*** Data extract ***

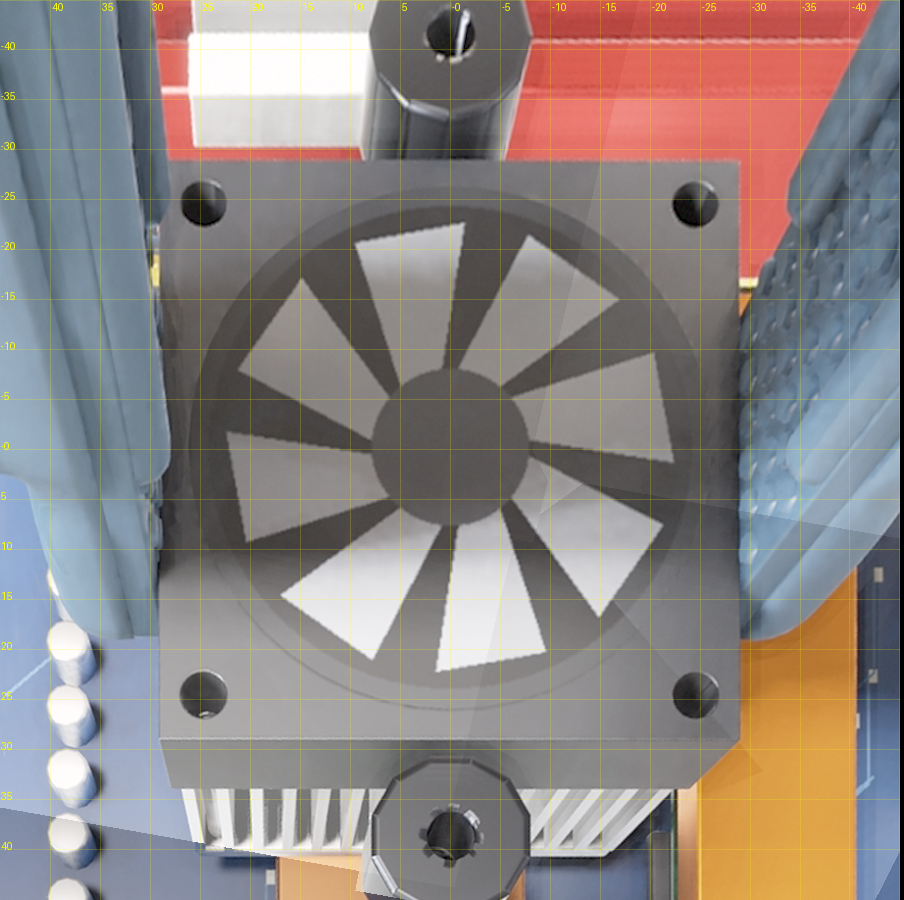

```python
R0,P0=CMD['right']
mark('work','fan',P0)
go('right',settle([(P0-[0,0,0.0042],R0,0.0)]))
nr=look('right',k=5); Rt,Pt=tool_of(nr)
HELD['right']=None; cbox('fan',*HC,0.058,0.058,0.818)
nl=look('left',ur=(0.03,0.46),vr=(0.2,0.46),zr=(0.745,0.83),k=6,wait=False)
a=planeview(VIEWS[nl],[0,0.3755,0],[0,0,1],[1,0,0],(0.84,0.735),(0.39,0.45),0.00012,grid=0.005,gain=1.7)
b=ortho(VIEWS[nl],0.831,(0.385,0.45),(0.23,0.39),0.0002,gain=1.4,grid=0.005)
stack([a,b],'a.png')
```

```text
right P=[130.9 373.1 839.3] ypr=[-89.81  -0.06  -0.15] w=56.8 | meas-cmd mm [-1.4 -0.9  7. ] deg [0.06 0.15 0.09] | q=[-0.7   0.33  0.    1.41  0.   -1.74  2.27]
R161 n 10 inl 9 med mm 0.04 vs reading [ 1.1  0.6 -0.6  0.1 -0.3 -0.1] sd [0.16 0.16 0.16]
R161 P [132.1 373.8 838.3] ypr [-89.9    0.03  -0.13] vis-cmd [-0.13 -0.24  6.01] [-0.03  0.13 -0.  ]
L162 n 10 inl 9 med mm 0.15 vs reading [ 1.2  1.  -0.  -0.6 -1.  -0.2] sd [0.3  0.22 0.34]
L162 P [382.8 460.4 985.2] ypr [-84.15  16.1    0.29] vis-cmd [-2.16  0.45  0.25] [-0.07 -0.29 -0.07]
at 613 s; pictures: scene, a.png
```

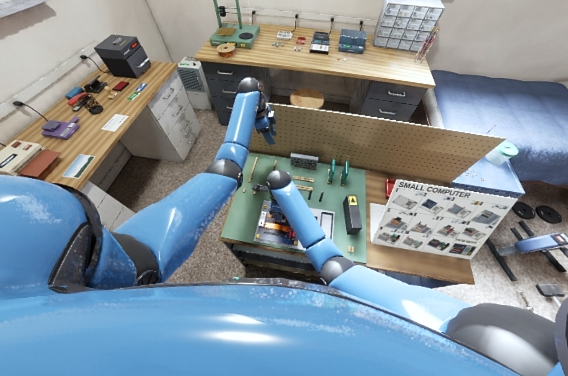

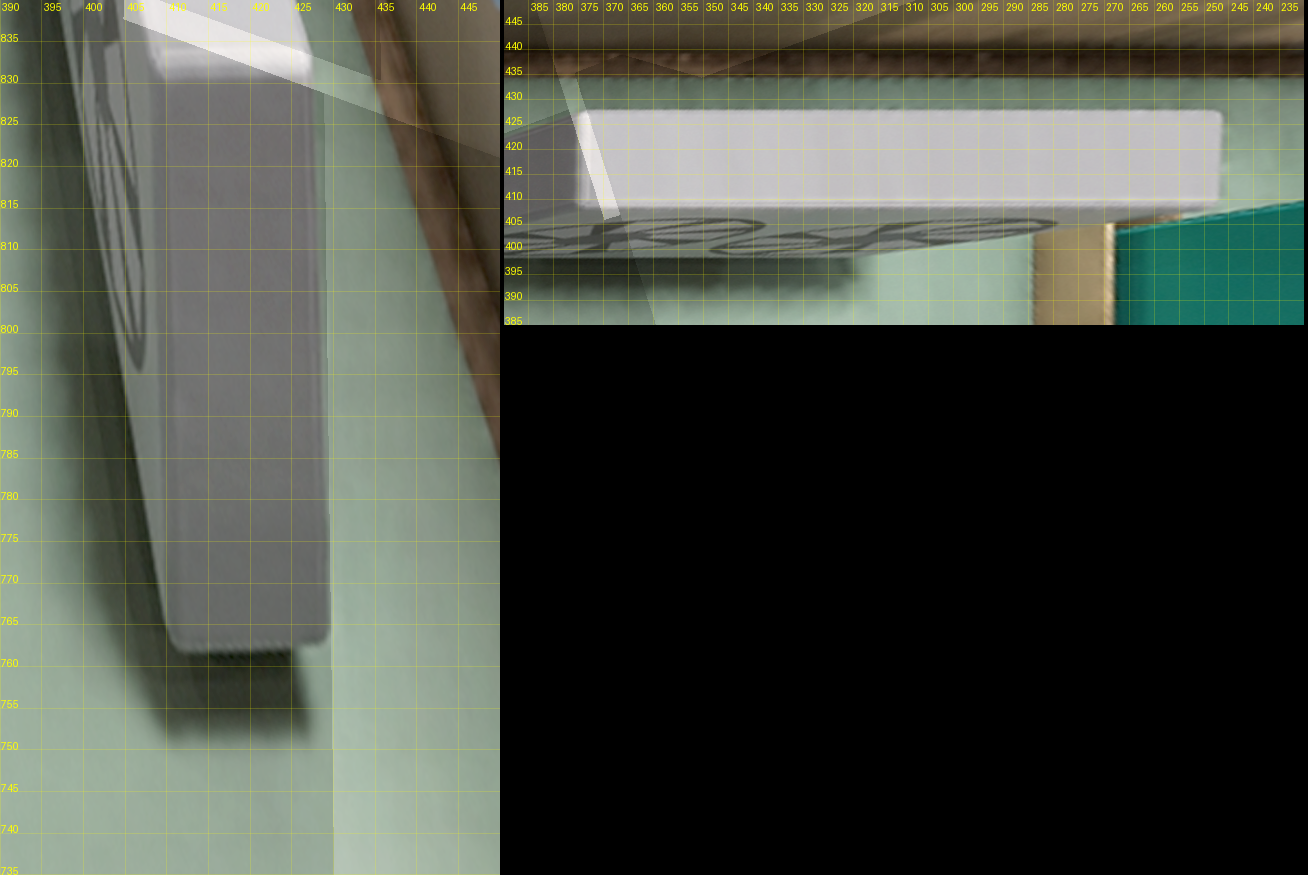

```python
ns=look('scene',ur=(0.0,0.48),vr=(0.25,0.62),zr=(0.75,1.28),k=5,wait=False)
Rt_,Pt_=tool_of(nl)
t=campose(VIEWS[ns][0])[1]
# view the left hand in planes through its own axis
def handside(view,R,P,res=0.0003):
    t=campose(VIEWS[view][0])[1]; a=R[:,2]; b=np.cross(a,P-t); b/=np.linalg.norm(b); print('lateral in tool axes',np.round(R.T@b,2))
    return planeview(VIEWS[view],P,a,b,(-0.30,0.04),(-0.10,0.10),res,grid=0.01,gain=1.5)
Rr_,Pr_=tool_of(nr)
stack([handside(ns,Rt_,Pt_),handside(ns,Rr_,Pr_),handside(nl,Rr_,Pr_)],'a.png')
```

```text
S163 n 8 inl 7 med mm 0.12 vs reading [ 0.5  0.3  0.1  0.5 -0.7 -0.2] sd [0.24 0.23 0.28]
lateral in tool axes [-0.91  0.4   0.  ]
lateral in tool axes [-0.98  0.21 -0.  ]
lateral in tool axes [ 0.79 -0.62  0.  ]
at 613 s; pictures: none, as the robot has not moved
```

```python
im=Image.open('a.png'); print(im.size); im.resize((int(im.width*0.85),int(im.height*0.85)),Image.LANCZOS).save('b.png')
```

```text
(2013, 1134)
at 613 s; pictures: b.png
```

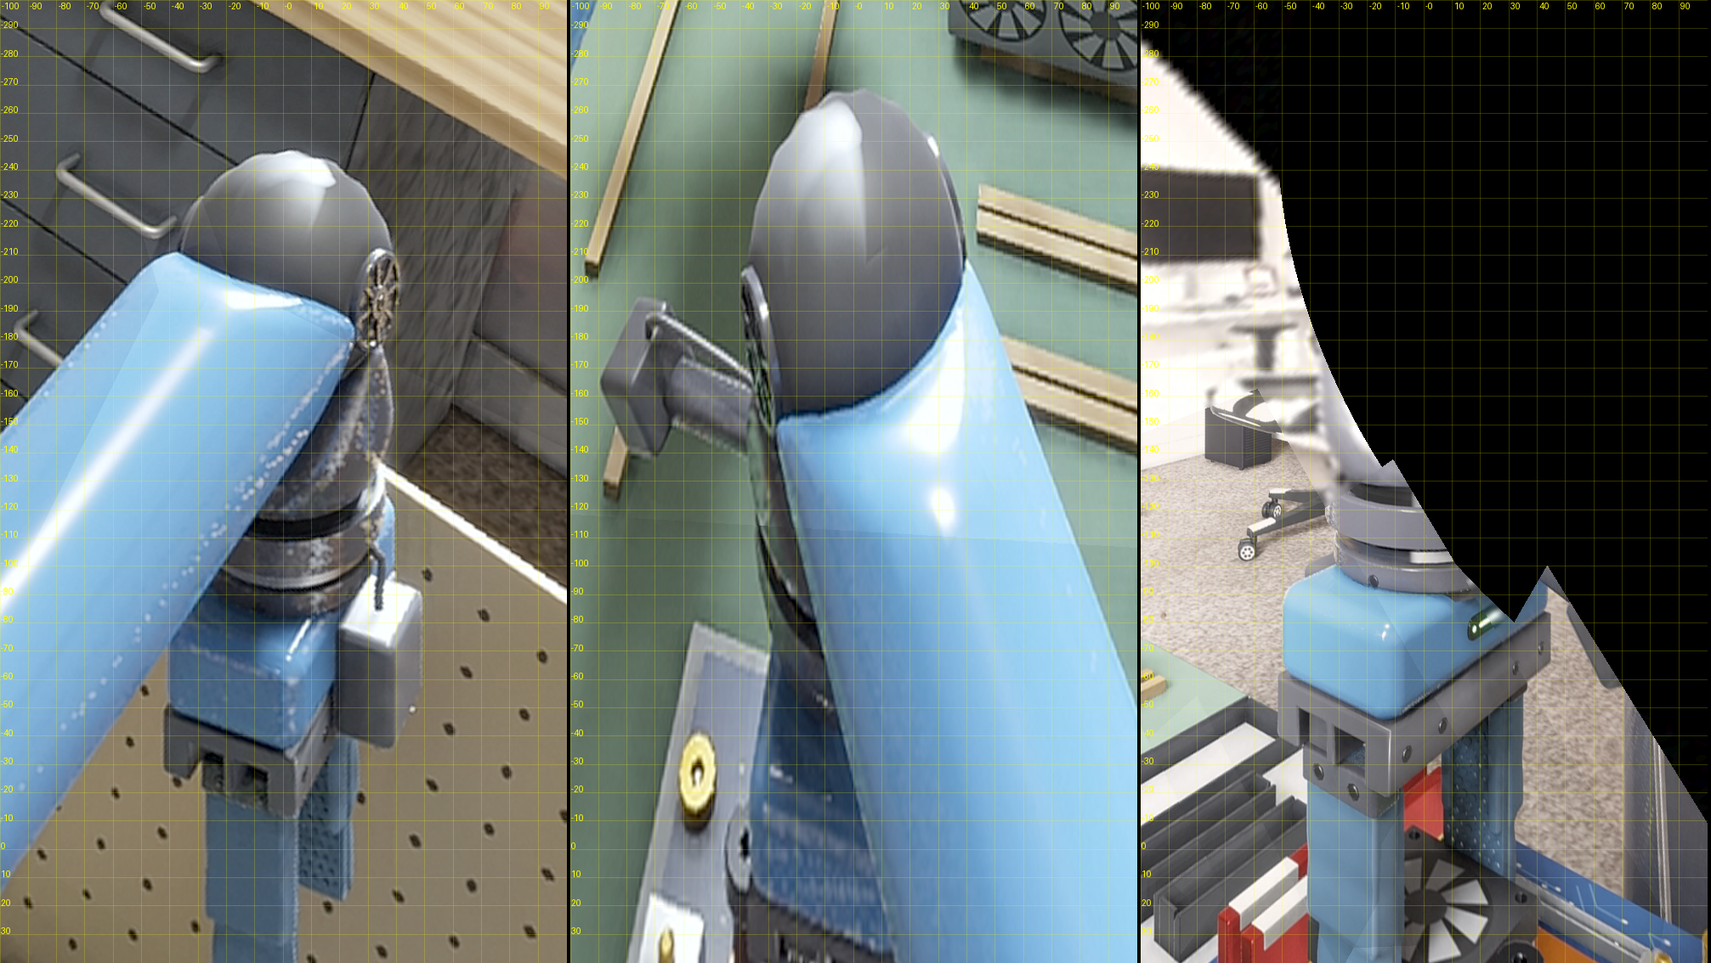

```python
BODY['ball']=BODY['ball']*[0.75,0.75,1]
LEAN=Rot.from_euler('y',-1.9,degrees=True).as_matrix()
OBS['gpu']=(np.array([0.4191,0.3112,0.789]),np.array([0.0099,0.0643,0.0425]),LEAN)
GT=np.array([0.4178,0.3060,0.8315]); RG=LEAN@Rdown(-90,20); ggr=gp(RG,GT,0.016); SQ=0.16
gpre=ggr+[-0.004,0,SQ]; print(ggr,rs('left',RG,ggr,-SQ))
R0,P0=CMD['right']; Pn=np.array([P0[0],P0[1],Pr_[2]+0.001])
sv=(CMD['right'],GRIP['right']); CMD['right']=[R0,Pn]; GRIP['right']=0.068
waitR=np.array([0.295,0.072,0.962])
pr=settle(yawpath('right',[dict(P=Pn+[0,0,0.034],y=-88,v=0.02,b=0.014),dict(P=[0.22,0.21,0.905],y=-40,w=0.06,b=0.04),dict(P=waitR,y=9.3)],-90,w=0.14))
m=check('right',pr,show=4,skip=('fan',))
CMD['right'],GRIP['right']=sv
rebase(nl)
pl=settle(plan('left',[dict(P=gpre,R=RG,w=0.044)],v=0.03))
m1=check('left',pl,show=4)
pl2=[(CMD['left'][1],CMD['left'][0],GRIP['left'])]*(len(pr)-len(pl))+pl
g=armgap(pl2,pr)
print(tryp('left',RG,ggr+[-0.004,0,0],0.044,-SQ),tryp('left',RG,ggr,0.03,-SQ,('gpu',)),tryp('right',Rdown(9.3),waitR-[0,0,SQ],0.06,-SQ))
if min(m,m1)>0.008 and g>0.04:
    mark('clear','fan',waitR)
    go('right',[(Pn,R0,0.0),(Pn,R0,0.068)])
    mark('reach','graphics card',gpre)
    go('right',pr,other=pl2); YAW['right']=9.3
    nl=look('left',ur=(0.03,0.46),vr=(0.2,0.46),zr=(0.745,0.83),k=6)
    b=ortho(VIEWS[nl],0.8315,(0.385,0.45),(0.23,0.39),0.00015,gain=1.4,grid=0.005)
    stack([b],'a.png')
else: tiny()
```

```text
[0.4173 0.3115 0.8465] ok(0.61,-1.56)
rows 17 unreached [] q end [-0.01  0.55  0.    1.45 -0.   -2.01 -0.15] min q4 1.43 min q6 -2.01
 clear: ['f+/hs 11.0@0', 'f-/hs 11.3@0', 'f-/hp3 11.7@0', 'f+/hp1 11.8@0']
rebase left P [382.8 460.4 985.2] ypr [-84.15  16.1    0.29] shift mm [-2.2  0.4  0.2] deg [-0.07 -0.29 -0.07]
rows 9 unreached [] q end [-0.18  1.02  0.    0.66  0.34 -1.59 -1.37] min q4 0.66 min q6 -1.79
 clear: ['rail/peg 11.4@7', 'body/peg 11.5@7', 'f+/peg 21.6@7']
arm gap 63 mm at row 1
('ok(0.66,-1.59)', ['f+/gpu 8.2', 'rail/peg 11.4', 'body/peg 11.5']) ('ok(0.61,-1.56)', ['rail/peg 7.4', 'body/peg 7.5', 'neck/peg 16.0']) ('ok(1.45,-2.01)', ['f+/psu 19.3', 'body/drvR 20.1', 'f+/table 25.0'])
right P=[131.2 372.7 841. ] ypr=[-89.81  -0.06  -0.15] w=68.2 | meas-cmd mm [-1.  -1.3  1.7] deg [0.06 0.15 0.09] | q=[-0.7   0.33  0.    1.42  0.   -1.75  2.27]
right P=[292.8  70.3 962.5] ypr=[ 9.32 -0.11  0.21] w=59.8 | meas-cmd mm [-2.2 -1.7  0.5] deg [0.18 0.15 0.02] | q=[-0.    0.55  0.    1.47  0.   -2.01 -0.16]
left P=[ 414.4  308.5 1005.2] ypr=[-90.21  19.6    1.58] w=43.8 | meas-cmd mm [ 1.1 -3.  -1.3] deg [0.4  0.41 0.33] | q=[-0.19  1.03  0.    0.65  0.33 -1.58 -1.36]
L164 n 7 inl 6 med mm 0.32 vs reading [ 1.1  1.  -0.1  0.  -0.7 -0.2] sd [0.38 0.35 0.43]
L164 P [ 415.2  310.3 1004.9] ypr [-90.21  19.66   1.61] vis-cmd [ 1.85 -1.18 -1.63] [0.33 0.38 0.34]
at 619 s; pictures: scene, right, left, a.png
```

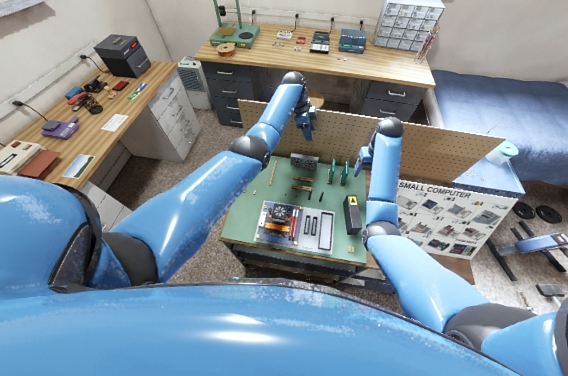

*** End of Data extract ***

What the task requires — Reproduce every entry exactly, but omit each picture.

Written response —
```python
R0,P0=CMD['right']
mark('work','fan',P0)
go('right',settle([(P0-[0,0,0.0042],R0,0.0)]))
nr=look('right',k=5); Rt,Pt=tool_of(nr)
HELD['right']=None; cbox('fan',*HC,0.058,0.058,0.818)
nl=look('left',ur=(0.03,0.46),vr=(0.2,0.46),zr=(0.745,0.83),k=6,wait=False)
a=planeview(VIEWS[nl],[0,0.3755,0],[0,0,1],[1,0,0],(0.84,0.735),(0.39,0.45),0.00012,grid=0.005,gain=1.7)
b=ortho(VIEWS[nl],0.831,(0.385,0.45),(0.23,0.39),0.0002,gain=1.4,grid=0.005)
stack([a,b],'a.png')
```

```text
right P=[130.9 373.1 839.3] ypr=[-89.81  -0.06  -0.15] w=56.8 | meas-cmd mm [-1.4 -0.9  7. ] deg [0.06 0.15 0.09] | q=[-0.7   0.33  0.    1.41  0.   -1.74  2.27]
R161 n 10 inl 9 med mm 0.04 vs reading [ 1.1  0.6 -0.6  0.1 -0.3 -0.1] sd [0.16 0.16 0.16]
R161 P [132.1 373.8 838.3] ypr [-89.9    0.03  -0.13] vis-cmd [-0.13 -0.24  6.01] [-0.03  0.13 -0.  ]
L162 n 10 inl 9 med mm 0.15 vs reading [ 1.2  1.  -0.  -0.6 -1.  -0.2] sd [0.3  0.22 0.34]
L162 P [382.8 460.4 985.2] ypr [-84.15  16.1    0.29] vis-cmd [-2.16  0.45  0.25] [-0.07 -0.29 -0.07]
at 613 s; pictures: scene, a.png
```



```python
ns=look('scene',ur=(0.0,0.48),vr=(0.25,0.62),zr=(0.75,1.28),k=5,wait=False)
Rt_,Pt_=tool_of(nl)
t=campose(VIEWS[ns][0])[1]
# view the left hand in planes through its own axis
def handside(view,R,P,res=0.0003):
    t=campose(VIEWS[view][0])[1]; a=R[:,2]; b=np.cross(a,P-t); b/=np.linalg.norm(b); print('lateral in tool axes',np.round(R.T@b,2))
    return planeview(VIEWS[view],P,a,b,(-0.30,0.04),(-0.10,0.10),res,grid=0.01,gain=1.5)
Rr_,Pr_=tool_of(nr)
stack([handside(ns,Rt_,Pt_),handside(ns,Rr_,Pr_),handside(nl,Rr_,Pr_)],'a.png')
```

```text
S163 n 8 inl 7 med mm 0.12 vs reading [ 0.5  0.3  0.1  0.5 -0.7 -0.2] sd [0.24 0.23 0.28]
lateral in tool axes [-0.91  0.4   0.  ]
lateral in tool axes [-0.98  0.21 -0.  ]
lateral in tool axes [ 0.79 -0.62  0.  ]
at 613 s; pictures: none, as the robot has not moved
```

```python
im=Image.open('a.png'); print(im.size); im.resize((int(im.width*0.85),int(im.height*0.85)),Image.LANCZOS).save('b.png')
```

```text
(2013, 1134)
at 613 s; pictures: b.png
```


```python
BODY['ball']=BODY['ball']*[0.75,0.75,1]
LEAN=Rot.from_euler('y',-1.9,degrees=True).as_matrix()
OBS['gpu']=(np.array([0.4191,0.3112,0.789]),np.array([0.0099,0.0643,0.0425]),LEAN)
GT=np.array([0.4178,0.3060,0.8315]); RG=LEAN@Rdown(-90,20); ggr=gp(RG,GT,0.016); SQ=0.16
gpre=ggr+[-0.004,0,SQ]; print(ggr,rs('left',RG,ggr,-SQ))
R0,P0=CMD['right']; Pn=np.array([P0[0],P0[1],Pr_[2]+0.001])
sv=(CMD['right'],GRIP['right']); CMD['right']=[R0,Pn]; GRIP['right']=0.068
waitR=np.array([0.295,0.072,0.962])
pr=settle(yawpath('right',[dict(P=Pn+[0,0,0.034],y=-88,v=0.02,b=0.014),dict(P=[0.22,0.21,0.905],y=-40,w=0.06,b=0.04),dict(P=waitR,y=9.3)],-90,w=0.14))
m=check('right',pr,show=4,skip=('fan',))
CMD['right'],GRIP['right']=sv
rebase(nl)
pl=settle(plan('left',[dict(P=gpre,R=RG,w=0.044)],v=0.03))
m1=check('left',pl,show=4)
pl2=[(CMD['left'][1],CMD['left'][0],GRIP['left'])]*(len(pr)-len(pl))+pl
g=armgap(pl2,pr)
print(tryp('left',RG,ggr+[-0.004,0,0],0.044,-SQ),tryp('left',RG,ggr,0.03,-SQ,('gpu',)),tryp('right',Rdown(9.3),waitR-[0,0,SQ],0.06,-SQ))
if min(m,m1)>0.008 and g>0.04:
    mark('clear','fan',waitR)
    go('right',[(Pn,R0,0.0),(Pn,R0,0.068)])
    mark('reach','graphics card',gpre)
    go('right',pr,other=pl2); YAW['right']=9.3
    nl=look('left',ur=(0.03,0.46),vr=(0.2,0.46),zr=(0.745,0.83),k=6)
    b=ortho(VIEWS[nl],0.8315,(0.385,0.45),(0.23,0.39),0.00015,gain=1.4,grid=0.005)
    stack([b],'a.png')
else: tiny()
```

```text
[0.4173 0.3115 0.8465] ok(0.61,-1.56)
rows 17 unreached [] q end [-0.01  0.55  0.    1.45 -0.   -2.01 -0.15] min q4 1.43 min q6 -2.01
 clear: ['f+/hs 11.0@0', 'f-/hs 11.3@0', 'f-/hp3 11.7@0', 'f+/hp1 11.8@0']
rebase left P [382.8 460.4 985.2] ypr [-84.15  16.1    0.29] shift mm [-2.2  0.4  0.2] deg [-0.07 -0.29 -0.07]
rows 9 unreached [] q end [-0.18  1.02  0.    0.66  0.34 -1.59 -1.37] min q4 0.66 min q6 -1.79
 clear: ['rail/peg 11.4@7', 'body/peg 11.5@7', 'f+/peg 21.6@7']
arm gap 63 mm at row 1
('ok(0.66,-1.59)', ['f+/gpu 8.2', 'rail/peg 11.4', 'body/peg 11.5']) ('ok(0.61,-1.56)', ['rail/peg 7.4', 'body/peg 7.5', 'neck/peg 16.0']) ('ok(1.45,-2.01)', ['f+/psu 19.3', 'body/drvR 20.1', 'f+/table 25.0'])
right P=[131.2 372.7 841. ] ypr=[-89.81  -0.06  -0.15] w=68.2 | meas-cmd mm [-1.  -1.3  1.7] deg [0.06 0.15 0.09] | q=[-0.7   0.33  0.    1.42  0.   -1.75  2.27]
right P=[292.8  70.3 962.5] ypr=[ 9.32 -0.11  0.21] w=59.8 | meas-cmd mm [-2.2 -1.7  0.5] deg [0.18 0.15 0.02] | q=[-0.    0.55  0.    1.47  0.   -2.01 -0.16]
left P=[ 414.4  308.5 1005.2] ypr=[-90.21  19.6    1.58] w=43.8 | meas-cmd mm [ 1.1 -3.  -1.3] deg [0.4  0.41 0.33] | q=[-0.19  1.03  0.    0.65  0.33 -1.58 -1.36]
L164 n 7 inl 6 med mm 0.32 vs reading [ 1.1  1.  -0.1  0.  -0.7 -0.2] sd [0.38 0.35 0.43]
L164 P [ 415.2  310.3 1004.9] ypr [-90.21  19.66   1.61] vis-cmd [ 1.85 -1.18 -1.63] [0.33 0.38 0.34]
at 619 s; pictures: scene, right, left, a.png
```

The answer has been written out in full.